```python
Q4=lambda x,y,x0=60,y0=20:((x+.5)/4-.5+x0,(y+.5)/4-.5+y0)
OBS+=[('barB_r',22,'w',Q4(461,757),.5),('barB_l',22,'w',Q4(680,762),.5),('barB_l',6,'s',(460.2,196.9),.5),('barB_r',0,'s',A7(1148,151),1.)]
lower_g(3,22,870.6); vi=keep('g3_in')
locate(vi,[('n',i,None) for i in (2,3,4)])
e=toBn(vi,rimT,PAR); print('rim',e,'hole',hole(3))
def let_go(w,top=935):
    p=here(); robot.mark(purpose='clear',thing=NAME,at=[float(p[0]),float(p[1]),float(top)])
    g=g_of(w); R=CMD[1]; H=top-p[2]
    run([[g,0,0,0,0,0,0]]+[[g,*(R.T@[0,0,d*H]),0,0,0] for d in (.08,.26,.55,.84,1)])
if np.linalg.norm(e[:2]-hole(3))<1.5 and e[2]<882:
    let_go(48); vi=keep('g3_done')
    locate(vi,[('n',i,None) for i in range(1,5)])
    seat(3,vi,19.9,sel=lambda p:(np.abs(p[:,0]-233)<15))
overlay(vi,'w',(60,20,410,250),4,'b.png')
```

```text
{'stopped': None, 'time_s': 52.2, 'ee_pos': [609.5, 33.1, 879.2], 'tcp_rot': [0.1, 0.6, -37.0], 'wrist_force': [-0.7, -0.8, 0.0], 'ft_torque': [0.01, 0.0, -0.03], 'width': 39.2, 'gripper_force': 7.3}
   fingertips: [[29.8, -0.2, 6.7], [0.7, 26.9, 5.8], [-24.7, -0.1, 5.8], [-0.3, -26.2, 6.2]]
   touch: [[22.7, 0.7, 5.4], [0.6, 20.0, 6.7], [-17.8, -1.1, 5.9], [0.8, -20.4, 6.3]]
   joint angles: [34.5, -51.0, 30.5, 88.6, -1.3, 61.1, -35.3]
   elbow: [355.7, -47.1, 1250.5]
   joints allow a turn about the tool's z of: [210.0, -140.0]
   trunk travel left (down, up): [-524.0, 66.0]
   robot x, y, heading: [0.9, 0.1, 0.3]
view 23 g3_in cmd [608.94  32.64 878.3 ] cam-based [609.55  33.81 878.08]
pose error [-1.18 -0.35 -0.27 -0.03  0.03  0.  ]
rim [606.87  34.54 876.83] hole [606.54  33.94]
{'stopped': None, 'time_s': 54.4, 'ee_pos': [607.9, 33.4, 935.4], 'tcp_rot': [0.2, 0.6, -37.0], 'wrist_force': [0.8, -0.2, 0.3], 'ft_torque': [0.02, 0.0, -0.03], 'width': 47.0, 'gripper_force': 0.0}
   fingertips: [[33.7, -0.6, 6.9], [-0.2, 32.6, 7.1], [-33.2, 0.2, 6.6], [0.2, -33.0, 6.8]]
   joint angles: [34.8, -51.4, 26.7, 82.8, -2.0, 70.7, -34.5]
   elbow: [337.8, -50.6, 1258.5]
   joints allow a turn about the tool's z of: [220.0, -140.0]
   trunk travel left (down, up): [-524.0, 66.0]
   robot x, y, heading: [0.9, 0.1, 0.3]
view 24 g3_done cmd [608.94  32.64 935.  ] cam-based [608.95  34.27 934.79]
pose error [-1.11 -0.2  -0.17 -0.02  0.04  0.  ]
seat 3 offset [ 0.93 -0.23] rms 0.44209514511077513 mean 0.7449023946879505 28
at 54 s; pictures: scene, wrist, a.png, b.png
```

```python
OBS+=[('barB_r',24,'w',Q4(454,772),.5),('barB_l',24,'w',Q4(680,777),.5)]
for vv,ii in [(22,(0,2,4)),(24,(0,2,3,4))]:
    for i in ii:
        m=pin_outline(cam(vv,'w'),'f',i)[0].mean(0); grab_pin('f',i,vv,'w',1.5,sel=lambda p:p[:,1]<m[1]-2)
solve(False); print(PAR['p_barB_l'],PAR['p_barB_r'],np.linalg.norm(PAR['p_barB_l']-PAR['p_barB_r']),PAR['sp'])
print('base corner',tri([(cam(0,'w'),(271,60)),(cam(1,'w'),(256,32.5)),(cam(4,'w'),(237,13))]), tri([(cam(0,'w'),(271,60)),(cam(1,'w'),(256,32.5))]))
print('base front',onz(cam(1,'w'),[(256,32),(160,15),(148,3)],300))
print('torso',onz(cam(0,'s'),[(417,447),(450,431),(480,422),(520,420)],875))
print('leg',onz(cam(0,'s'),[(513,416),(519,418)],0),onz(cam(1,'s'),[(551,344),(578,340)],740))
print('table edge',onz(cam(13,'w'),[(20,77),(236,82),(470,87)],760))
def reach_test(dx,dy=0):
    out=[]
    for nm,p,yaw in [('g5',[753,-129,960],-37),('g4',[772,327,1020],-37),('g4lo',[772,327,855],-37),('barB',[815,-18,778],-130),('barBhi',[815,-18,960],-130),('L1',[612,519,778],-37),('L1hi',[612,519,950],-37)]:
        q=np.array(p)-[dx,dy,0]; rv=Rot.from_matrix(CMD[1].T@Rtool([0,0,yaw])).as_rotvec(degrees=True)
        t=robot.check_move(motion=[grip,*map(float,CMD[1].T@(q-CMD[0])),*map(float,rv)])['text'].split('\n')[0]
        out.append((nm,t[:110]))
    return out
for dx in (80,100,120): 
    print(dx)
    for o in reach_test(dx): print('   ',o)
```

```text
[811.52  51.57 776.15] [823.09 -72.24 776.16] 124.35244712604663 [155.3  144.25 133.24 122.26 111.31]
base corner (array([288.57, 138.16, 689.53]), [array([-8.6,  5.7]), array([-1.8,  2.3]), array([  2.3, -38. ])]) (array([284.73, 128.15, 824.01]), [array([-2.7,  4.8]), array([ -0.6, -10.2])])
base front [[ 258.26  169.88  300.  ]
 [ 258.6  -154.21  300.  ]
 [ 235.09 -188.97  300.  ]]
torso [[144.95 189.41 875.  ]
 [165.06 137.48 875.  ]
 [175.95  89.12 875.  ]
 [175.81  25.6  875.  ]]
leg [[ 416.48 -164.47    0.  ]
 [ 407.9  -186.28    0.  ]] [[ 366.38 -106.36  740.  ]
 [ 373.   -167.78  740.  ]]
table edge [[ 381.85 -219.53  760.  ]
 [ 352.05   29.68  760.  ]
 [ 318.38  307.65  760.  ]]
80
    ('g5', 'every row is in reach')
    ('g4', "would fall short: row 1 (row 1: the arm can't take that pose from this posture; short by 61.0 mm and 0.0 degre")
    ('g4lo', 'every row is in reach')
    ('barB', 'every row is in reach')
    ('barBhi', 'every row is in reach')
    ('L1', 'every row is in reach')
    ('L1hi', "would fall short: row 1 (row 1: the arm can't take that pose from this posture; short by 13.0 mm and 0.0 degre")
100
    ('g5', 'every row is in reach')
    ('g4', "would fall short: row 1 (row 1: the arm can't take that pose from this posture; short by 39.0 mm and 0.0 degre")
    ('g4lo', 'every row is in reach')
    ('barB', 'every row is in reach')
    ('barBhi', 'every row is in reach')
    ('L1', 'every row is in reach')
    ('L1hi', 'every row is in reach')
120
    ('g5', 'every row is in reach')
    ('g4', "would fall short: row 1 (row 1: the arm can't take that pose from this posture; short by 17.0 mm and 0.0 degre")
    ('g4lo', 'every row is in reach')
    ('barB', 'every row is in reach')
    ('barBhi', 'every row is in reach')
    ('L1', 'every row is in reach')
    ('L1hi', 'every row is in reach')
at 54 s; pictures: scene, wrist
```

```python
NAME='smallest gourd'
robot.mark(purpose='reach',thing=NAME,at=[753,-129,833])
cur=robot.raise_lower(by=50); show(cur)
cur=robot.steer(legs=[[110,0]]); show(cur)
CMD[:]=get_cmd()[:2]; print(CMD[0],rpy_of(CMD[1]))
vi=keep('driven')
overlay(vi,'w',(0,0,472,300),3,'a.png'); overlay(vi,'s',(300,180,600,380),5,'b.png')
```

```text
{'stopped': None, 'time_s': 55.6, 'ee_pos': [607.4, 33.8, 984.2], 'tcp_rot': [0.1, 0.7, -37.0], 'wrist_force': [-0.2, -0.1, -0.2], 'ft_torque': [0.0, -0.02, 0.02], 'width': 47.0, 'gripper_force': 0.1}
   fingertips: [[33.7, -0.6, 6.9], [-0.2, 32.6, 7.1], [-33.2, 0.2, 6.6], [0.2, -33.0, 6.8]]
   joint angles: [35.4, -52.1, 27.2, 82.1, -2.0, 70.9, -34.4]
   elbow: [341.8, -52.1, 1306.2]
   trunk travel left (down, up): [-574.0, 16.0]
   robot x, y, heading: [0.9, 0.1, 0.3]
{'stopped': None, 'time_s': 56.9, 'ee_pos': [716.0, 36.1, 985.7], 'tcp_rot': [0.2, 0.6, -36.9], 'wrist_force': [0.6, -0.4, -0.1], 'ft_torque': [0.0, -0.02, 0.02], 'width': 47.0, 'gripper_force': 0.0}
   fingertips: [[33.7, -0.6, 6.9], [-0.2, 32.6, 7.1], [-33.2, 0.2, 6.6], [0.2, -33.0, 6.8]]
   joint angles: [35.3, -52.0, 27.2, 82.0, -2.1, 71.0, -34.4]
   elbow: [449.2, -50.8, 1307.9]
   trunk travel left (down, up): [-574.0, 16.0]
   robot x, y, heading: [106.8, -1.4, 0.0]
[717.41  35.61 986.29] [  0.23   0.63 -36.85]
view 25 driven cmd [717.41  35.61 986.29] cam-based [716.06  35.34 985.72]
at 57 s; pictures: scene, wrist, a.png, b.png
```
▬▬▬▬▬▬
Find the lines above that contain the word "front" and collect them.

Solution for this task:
print('base front',onz(cam(1,'w'),[(256,32),(160,15),(148,3)],300))
base front [[ 258.26  169.88  300.  ]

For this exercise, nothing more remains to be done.